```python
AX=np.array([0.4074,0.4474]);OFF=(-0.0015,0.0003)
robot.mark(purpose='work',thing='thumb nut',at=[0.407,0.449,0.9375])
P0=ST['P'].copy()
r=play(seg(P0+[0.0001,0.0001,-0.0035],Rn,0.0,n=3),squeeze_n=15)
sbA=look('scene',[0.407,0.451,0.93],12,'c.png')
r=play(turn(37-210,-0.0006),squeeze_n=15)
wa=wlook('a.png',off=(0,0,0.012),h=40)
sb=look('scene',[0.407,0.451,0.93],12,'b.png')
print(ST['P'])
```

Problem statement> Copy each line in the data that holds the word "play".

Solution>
r=play(seg(P0+[0.0001,0.0001,-0.0035],Rn,0.0,n=3),squeeze_n=15)
r=play(turn(37-210,-0.0006),squeeze_n=15)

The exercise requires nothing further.